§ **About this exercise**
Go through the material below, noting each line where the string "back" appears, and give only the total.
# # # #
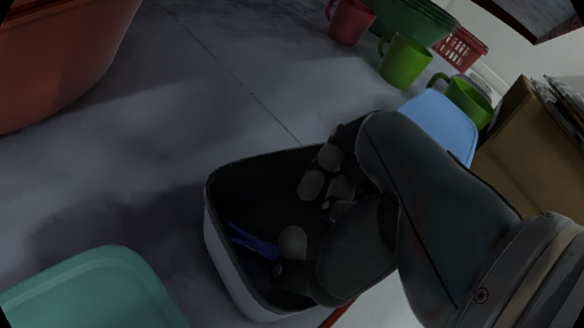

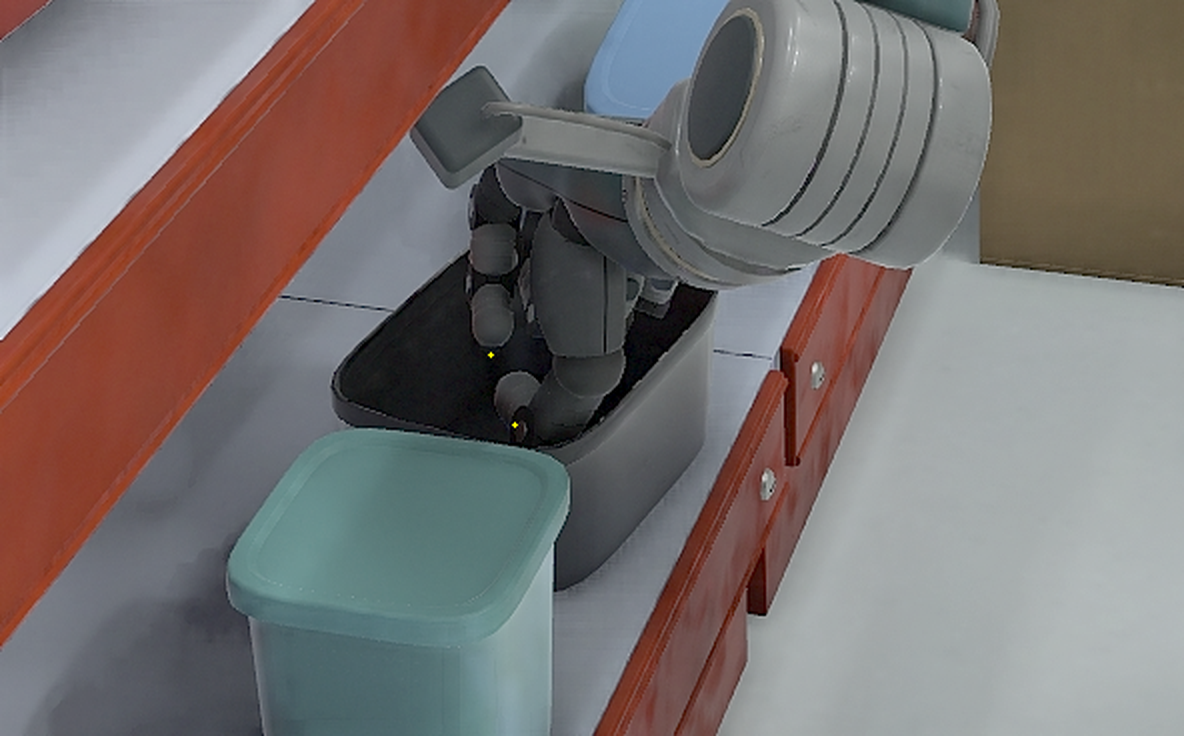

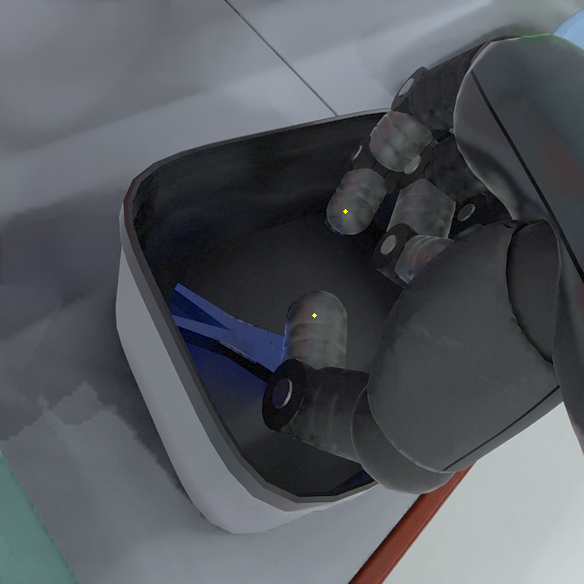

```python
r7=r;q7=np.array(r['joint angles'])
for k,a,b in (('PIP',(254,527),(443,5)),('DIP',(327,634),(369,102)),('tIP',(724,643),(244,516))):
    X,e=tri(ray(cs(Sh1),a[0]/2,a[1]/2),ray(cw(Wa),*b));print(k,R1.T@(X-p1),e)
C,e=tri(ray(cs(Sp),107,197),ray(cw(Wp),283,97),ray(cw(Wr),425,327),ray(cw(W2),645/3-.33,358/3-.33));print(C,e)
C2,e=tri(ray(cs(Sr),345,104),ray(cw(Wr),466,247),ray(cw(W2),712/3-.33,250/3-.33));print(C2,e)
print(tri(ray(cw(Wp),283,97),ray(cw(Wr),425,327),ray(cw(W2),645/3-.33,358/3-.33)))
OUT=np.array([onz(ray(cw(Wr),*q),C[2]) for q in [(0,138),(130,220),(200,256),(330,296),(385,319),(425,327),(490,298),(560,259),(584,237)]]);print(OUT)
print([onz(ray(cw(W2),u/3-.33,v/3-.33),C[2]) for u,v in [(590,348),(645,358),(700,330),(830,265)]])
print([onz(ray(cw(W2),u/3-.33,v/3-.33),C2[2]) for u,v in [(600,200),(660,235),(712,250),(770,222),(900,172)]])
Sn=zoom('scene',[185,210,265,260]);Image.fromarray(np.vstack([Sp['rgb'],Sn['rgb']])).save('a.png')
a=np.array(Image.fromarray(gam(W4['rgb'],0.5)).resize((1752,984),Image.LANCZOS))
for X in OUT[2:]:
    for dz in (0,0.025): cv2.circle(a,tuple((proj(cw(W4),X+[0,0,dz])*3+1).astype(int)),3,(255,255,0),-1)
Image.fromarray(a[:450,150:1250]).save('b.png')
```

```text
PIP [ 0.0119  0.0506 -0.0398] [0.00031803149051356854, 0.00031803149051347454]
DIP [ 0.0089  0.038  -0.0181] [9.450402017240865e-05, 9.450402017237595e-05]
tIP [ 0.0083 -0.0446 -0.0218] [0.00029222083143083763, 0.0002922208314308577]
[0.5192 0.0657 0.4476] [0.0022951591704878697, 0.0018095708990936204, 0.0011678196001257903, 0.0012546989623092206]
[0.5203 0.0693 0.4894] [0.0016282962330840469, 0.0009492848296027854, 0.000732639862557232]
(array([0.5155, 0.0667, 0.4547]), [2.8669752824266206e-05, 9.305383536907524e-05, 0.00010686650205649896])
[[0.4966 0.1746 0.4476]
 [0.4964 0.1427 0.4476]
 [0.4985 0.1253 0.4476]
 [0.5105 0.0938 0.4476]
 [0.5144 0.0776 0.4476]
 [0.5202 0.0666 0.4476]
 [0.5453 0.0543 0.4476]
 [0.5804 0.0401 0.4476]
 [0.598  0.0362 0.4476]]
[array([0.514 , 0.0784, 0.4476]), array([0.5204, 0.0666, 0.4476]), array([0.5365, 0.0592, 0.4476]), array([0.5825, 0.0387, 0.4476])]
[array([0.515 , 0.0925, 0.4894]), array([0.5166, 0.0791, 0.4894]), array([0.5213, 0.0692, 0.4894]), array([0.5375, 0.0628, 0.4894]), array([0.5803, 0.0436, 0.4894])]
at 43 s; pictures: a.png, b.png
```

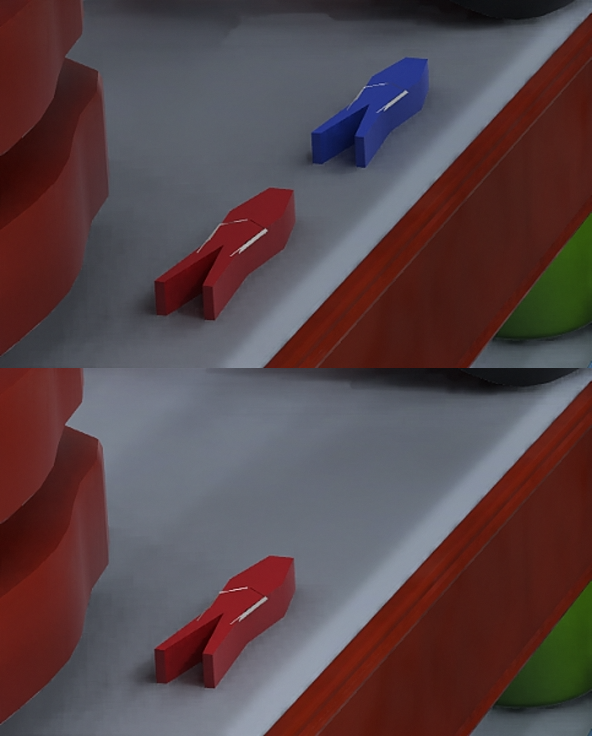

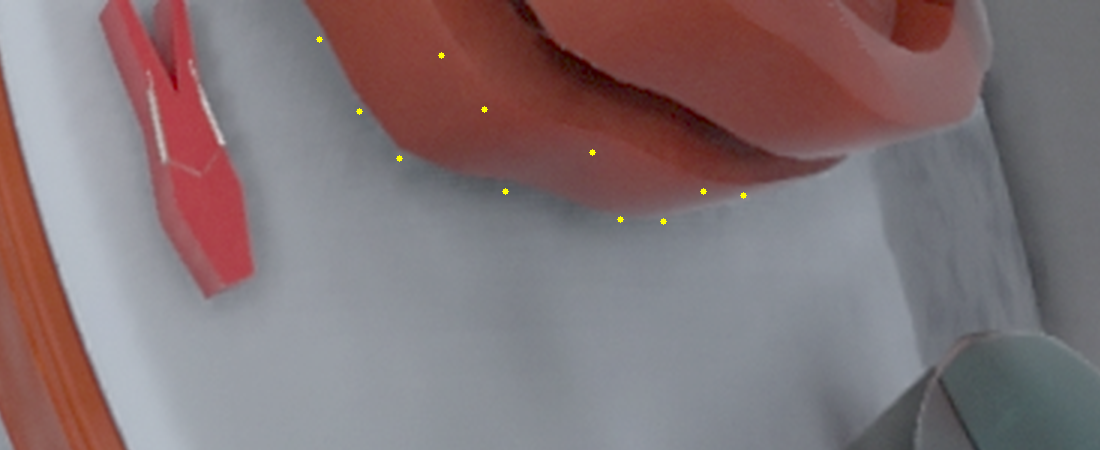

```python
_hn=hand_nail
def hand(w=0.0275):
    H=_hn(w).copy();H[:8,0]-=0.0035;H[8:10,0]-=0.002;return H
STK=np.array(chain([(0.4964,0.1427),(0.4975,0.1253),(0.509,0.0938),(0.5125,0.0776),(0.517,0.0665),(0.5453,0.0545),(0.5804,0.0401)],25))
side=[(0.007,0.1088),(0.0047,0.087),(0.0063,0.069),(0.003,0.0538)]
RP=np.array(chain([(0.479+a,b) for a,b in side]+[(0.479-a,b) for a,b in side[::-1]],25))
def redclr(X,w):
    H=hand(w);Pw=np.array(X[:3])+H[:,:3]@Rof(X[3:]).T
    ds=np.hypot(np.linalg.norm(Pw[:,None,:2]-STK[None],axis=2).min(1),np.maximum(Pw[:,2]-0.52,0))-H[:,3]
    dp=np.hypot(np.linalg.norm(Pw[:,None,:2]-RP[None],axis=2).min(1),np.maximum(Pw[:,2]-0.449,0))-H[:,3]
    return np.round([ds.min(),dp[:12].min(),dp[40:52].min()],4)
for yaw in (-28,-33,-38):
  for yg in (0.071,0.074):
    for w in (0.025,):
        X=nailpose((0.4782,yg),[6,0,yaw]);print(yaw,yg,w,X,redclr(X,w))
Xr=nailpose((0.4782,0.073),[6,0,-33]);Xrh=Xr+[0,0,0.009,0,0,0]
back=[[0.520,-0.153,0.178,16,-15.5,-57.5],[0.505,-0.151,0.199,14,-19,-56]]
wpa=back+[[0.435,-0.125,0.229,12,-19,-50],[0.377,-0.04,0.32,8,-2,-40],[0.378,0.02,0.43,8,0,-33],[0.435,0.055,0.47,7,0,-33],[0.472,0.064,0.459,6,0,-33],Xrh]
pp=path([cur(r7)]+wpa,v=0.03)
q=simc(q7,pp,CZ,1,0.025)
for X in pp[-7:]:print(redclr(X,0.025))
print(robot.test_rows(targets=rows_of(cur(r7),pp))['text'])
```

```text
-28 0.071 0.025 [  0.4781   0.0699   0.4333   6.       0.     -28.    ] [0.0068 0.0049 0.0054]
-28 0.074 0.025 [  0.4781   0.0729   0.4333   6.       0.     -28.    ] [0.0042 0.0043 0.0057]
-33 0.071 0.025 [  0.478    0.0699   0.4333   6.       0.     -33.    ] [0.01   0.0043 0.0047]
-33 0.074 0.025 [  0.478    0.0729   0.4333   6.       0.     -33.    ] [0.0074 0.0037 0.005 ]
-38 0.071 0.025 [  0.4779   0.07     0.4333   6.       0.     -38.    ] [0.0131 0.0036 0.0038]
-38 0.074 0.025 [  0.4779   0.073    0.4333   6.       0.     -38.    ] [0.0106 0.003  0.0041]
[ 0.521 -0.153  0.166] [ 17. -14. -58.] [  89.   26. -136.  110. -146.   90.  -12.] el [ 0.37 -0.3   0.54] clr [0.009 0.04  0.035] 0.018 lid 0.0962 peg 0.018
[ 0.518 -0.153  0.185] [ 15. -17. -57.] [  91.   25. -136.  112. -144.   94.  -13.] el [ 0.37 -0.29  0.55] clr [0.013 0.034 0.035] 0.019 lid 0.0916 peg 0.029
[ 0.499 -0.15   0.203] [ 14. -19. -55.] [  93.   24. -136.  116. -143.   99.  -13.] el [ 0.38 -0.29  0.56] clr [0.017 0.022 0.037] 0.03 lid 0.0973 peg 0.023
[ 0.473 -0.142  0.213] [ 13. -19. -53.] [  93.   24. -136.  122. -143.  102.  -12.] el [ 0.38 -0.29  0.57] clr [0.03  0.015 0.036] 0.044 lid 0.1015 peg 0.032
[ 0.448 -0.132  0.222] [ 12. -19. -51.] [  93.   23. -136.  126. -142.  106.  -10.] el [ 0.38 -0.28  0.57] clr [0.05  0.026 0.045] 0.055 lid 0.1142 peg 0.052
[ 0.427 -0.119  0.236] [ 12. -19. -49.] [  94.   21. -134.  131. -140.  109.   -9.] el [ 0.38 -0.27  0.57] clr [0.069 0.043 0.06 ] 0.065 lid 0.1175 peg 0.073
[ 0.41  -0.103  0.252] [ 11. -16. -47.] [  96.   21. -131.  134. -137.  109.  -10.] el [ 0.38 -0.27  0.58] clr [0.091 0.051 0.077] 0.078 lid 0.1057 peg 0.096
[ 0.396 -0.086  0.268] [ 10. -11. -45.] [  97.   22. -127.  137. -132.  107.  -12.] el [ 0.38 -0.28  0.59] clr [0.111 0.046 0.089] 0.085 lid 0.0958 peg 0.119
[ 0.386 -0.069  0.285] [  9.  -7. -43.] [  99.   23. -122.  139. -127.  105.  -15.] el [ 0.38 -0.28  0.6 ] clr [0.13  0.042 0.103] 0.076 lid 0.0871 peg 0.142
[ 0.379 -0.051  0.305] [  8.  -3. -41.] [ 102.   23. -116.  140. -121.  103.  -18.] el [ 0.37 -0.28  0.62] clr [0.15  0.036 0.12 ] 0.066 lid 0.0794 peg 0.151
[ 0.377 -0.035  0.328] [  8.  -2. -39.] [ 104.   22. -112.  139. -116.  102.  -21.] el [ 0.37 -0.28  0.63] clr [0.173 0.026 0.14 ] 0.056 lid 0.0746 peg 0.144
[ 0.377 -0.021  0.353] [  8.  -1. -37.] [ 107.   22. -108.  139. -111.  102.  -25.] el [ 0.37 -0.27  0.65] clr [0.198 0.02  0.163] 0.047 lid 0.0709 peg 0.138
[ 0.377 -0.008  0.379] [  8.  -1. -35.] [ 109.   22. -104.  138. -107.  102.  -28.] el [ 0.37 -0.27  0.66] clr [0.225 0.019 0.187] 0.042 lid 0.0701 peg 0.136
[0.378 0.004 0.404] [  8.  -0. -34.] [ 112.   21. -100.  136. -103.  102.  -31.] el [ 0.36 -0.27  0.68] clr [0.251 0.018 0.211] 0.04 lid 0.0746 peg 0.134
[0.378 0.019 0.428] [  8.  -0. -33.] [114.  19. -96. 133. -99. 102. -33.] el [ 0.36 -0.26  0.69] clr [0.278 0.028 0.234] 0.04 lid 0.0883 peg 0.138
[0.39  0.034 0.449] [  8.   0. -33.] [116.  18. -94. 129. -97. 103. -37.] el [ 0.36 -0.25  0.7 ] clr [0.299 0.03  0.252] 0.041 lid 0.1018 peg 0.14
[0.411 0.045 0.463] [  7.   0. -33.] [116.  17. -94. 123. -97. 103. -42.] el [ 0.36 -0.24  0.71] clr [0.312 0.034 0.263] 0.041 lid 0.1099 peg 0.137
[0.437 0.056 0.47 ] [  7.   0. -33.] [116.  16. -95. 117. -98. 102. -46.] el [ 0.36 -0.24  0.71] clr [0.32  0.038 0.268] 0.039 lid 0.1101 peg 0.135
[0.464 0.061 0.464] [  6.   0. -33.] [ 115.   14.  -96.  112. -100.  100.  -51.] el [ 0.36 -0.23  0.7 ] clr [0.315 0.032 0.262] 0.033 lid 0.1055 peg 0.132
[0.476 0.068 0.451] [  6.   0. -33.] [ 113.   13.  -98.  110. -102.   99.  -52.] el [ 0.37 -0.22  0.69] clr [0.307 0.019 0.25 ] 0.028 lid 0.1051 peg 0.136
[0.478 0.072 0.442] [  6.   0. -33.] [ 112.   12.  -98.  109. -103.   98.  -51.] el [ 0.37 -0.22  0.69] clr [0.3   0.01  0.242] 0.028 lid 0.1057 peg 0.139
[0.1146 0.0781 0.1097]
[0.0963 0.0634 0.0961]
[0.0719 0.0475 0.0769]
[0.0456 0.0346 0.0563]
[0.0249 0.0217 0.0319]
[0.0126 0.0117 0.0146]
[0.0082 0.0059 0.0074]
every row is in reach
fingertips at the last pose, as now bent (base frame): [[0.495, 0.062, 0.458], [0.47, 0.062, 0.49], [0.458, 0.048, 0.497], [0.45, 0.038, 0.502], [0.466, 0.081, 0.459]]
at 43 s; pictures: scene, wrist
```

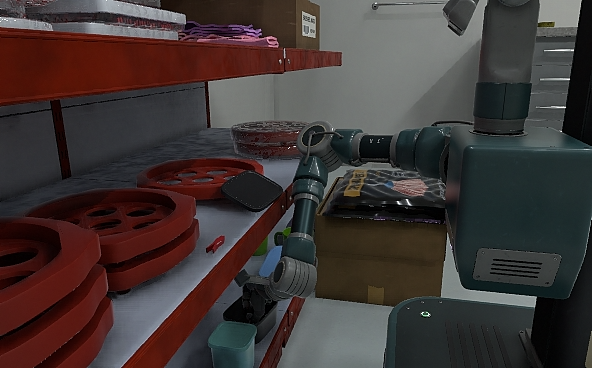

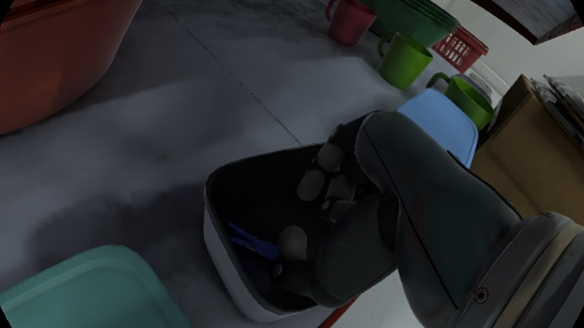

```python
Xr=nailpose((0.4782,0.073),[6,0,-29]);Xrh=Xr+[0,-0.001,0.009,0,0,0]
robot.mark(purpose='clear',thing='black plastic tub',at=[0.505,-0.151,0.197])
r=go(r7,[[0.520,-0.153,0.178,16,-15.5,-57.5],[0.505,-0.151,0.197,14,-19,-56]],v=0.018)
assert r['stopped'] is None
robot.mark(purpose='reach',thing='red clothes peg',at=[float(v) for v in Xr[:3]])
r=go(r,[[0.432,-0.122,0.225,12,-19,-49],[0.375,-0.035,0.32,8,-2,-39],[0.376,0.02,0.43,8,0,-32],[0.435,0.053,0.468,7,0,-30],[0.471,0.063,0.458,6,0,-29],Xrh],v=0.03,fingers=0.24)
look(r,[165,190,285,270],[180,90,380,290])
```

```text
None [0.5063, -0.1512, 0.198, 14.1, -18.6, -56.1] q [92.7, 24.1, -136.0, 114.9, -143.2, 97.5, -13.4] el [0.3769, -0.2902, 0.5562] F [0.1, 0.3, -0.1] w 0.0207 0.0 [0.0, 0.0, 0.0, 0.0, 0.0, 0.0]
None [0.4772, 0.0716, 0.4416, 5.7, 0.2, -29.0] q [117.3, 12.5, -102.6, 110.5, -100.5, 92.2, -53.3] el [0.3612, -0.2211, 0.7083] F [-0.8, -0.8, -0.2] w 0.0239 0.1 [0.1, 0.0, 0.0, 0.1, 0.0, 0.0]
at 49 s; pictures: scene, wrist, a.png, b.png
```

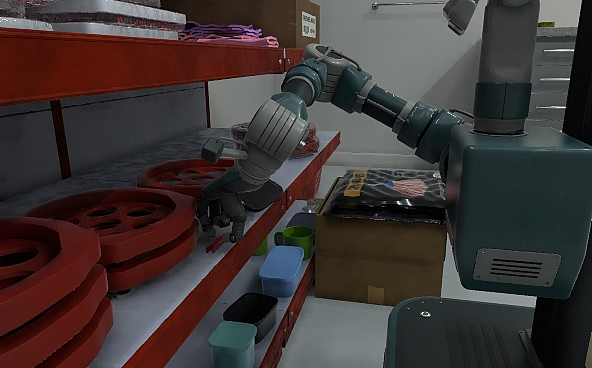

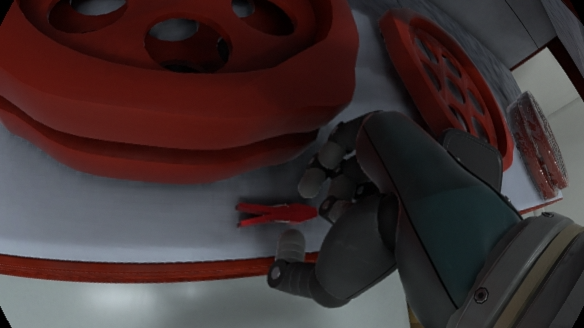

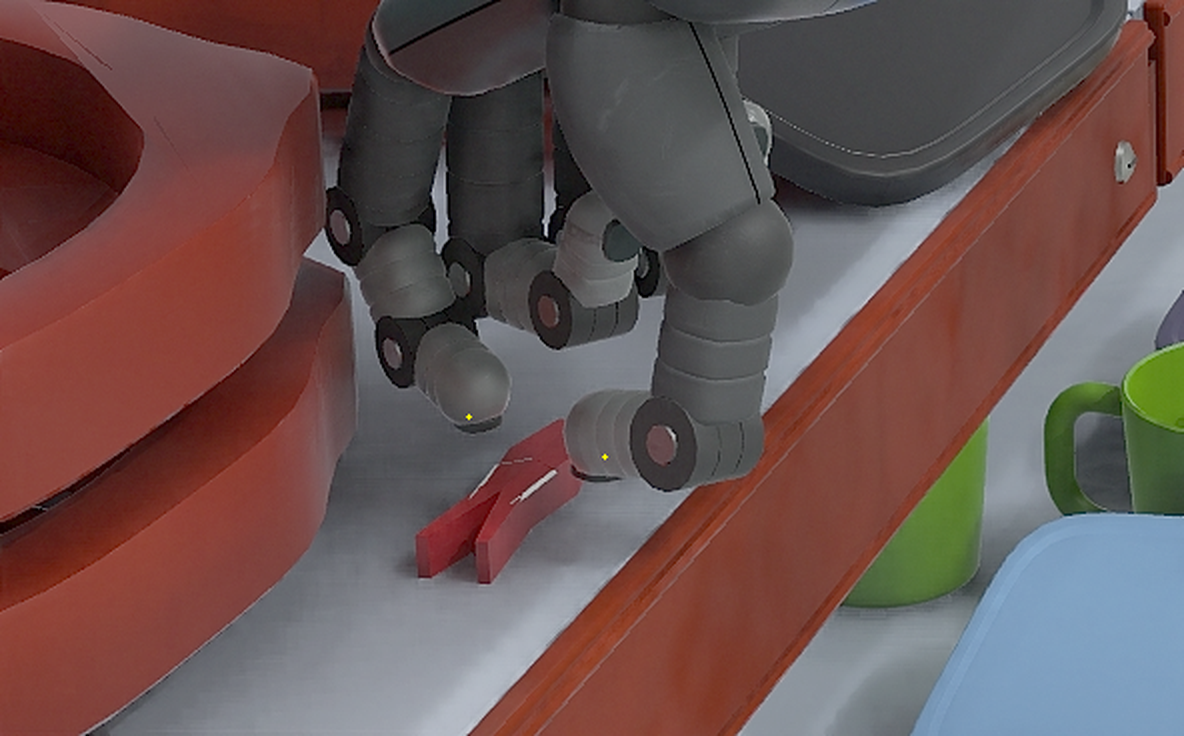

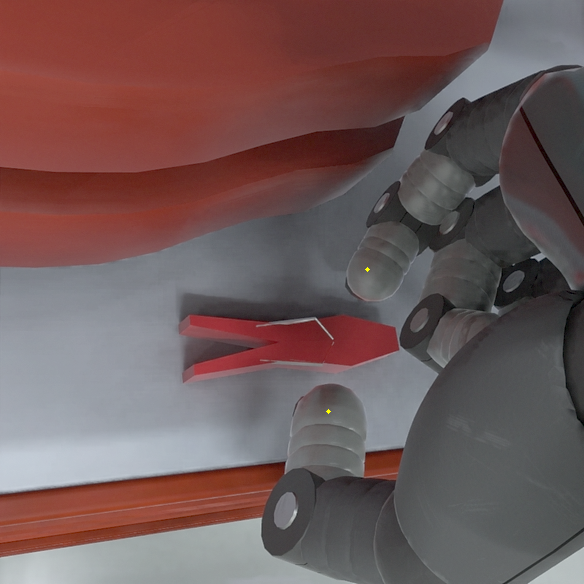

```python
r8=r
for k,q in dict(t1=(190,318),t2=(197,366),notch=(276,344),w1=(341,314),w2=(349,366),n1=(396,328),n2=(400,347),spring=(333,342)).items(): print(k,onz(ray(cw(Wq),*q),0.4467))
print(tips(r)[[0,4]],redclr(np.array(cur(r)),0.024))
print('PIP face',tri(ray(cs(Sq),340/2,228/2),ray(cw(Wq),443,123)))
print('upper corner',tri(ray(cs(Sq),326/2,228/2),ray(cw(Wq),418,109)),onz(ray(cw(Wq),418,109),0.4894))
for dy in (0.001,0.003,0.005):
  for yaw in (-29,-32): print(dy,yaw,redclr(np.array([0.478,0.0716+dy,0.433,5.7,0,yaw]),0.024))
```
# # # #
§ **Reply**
2